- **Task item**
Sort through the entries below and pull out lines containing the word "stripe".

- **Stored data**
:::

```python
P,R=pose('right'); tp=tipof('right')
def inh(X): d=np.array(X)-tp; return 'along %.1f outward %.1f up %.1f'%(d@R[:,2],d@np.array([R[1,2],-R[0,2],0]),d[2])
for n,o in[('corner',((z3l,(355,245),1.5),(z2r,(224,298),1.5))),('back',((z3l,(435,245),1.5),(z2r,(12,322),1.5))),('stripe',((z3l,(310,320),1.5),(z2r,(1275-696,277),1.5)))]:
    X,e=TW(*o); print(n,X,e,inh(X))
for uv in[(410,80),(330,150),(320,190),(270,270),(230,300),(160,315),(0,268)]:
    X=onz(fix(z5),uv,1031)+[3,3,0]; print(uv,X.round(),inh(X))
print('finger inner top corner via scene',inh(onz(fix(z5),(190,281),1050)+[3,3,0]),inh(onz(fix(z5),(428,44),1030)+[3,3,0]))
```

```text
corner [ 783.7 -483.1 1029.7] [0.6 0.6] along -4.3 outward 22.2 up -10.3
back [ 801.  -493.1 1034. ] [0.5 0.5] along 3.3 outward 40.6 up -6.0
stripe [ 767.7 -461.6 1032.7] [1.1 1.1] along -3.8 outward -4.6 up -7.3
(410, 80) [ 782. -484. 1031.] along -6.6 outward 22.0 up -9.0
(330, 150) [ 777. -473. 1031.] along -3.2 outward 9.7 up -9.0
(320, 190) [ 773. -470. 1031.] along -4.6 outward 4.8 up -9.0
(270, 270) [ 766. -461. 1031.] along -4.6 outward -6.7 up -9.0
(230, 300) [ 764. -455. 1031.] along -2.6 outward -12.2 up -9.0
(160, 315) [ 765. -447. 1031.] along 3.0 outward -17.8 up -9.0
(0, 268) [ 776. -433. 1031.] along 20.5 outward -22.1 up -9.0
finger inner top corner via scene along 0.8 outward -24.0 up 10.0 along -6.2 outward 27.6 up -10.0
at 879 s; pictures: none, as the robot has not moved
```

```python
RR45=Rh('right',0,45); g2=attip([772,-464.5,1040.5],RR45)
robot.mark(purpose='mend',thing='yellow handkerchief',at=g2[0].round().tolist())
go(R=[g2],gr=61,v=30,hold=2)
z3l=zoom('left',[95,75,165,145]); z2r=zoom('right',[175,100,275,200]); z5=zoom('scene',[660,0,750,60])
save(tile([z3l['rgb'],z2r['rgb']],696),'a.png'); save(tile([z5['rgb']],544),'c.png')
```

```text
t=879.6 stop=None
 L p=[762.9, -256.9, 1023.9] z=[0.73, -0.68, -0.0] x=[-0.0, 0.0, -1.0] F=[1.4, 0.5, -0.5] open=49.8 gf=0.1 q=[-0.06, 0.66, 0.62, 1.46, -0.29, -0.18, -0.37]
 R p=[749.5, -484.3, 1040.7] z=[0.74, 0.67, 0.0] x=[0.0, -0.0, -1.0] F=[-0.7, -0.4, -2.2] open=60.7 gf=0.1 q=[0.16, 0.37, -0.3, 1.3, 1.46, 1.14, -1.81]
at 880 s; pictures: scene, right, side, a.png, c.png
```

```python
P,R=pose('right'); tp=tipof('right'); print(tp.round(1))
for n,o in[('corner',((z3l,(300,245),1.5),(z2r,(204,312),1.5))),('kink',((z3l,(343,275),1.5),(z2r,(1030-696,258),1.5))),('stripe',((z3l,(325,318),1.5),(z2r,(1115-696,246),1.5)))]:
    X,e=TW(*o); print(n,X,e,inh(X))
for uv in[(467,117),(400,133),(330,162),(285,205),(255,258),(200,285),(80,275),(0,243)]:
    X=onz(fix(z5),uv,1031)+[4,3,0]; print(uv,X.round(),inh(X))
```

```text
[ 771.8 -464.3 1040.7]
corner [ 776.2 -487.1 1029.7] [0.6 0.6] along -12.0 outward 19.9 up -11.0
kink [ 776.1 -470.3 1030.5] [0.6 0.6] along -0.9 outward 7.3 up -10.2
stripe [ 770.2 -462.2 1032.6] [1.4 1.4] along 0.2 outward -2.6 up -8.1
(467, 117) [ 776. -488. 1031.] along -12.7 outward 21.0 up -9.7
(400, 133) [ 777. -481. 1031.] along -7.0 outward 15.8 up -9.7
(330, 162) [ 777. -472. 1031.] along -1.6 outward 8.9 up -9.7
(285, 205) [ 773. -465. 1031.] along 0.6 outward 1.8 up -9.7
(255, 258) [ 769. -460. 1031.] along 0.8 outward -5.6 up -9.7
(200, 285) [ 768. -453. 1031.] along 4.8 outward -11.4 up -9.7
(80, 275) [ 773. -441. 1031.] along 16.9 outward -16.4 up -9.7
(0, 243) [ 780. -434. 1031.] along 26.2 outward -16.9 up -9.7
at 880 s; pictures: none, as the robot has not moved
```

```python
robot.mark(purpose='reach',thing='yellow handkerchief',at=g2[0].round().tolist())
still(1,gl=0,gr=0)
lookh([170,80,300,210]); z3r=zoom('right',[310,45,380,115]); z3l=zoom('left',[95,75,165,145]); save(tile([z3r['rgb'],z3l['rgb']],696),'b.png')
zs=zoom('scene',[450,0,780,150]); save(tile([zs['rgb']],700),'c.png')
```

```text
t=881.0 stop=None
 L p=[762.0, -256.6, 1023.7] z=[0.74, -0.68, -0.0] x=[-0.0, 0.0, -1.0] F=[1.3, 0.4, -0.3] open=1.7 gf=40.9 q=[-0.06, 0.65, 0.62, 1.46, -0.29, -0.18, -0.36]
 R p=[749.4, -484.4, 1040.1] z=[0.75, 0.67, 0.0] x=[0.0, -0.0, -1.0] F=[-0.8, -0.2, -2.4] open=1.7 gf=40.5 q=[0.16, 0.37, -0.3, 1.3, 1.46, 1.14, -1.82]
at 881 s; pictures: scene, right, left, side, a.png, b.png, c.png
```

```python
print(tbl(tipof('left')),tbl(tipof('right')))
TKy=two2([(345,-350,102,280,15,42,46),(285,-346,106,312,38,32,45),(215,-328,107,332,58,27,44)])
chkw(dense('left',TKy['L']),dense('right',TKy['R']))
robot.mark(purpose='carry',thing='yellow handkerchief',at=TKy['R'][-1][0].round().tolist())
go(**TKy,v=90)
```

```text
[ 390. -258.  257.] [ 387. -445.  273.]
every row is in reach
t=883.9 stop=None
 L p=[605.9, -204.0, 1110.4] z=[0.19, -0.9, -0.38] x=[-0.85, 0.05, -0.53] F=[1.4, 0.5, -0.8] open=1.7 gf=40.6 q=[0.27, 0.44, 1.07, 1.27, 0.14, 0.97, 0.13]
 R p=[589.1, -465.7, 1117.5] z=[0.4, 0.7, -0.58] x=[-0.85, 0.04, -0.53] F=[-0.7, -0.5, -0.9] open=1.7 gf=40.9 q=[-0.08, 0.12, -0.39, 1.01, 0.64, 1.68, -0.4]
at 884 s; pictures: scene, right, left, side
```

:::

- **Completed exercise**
for n,o in[('corner',((z3l,(355,245),1.5),(z2r,(224,298),1.5))),('back',((z3l,(435,245),1.5),(z2r,(12,322),1.5))),('stripe',((z3l,(310,320),1.5),(z2r,(1275-696,277),1.5)))]:
stripe [ 767.7 -461.6 1032.7] [1.1 1.1] along -3.8 outward -4.6 up -7.3
for n,o in[('corner',((z3l,(300,245),1.5),(z2r,(204,312),1.5))),('kink',((z3l,(343,275),1.5),(z2r,(1030-696,258),1.5))),('stripe',((z3l,(325,318),1.5),(z2r,(1115-696,246),1.5)))]:
stripe [ 770.2 -462.2 1032.6] [1.4 1.4] along 0.2 outward -2.6 up -8.1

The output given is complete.